Un jour ma fille tu auras vingt ans, car le temps, aux jours, aura ajouté des ans. Tu seras femme, petite femme devenue grande. Toi sang de mon sang, tu partiras, avec des peurs et des sourires, avide de demain et inquiète de ce qui s’y trouve, et moi, dans ma chamade envieillie, pour ton bonheur, je devrai cacher mes larmes.

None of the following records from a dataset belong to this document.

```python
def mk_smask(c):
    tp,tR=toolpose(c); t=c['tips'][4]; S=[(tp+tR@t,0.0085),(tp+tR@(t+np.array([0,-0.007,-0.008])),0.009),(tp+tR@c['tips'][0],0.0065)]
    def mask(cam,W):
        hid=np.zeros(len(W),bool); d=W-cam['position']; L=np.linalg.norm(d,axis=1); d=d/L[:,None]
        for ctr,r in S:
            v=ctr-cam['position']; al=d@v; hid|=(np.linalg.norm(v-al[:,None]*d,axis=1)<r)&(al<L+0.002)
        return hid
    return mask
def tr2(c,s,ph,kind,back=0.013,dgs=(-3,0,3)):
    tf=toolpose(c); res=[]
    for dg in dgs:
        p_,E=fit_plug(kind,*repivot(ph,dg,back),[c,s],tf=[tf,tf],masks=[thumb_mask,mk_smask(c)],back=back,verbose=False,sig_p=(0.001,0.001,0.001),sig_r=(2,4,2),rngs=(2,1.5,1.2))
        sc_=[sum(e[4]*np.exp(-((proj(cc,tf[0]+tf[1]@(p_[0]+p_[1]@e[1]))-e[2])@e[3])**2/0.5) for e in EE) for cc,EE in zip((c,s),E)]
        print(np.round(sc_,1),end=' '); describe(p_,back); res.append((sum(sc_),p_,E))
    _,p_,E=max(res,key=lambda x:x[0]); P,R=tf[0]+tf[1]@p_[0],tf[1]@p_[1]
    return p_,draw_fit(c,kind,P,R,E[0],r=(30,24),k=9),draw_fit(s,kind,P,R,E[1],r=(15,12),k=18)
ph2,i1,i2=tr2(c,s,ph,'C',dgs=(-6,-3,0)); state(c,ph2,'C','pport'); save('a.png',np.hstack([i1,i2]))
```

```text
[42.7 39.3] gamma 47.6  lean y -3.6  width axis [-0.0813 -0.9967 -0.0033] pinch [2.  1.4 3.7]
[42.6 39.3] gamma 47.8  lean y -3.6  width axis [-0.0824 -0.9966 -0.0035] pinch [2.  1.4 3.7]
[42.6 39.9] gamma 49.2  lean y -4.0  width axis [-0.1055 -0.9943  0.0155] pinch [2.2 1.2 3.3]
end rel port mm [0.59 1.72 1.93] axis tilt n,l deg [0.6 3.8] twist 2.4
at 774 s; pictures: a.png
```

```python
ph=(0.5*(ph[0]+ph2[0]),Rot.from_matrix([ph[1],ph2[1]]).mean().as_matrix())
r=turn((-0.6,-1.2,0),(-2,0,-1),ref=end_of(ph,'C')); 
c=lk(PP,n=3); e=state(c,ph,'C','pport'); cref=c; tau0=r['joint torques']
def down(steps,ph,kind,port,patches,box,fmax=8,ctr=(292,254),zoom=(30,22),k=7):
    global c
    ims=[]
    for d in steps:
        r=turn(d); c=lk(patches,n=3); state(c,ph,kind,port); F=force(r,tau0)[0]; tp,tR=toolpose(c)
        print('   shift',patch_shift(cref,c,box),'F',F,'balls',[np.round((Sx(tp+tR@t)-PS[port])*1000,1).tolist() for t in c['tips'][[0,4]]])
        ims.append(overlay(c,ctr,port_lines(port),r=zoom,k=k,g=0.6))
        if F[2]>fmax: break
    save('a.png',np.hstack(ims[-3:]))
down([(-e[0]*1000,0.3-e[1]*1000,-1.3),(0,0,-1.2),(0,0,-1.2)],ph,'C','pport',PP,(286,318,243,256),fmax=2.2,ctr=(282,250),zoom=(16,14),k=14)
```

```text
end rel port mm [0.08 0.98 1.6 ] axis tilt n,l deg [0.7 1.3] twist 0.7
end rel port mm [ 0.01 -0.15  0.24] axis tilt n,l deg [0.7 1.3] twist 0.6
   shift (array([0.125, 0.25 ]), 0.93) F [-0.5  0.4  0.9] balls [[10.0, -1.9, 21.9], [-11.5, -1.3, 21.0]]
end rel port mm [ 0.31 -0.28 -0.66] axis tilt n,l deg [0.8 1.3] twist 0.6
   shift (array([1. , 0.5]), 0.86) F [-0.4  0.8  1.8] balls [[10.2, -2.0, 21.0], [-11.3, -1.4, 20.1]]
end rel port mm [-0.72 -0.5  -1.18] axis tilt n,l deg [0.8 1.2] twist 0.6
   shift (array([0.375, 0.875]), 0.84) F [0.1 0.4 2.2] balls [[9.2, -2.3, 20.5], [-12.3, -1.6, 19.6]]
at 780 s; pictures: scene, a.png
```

Un jour ma fille, tu ne seras plus une enfant, et ma mémoire te cherchera tout au fond de moi. Dans les souvenirs, c’est moi que je trouverai surtout, et cet inexorable défilé de nous, ce sablier de la vie. Grains, grain après grain, qui s’écoulent, et jamais ne s’agglomèrent, qui s’en vont, emportant chacun, un peu de ce que nous étions.
Un jour tu seras maman, femme pleine de vie et d’allant, dans la plénitude des aujourd’hui souriants… tu viendras me voir forte, belle, rassurante, mais inquiète, en toi, de ma vieillesse, de mes rides chaque jour plus évidentes. Tu ne diras rien et me gourmanderas de ma tristesse. Les saisons passeront, dans la succession des faits et des jours.
Un jour ma fille tu seras vieille, et moi ne serai plus, c’est en toi que tu feras vivre et revivre un peu de ton père, tandis que tes enfants déjà n’en seront plus. En ton âme solitaire alors coulera aussi la même rivière, celle qui emporte des âmes les brindilles…là-bas, là-bas.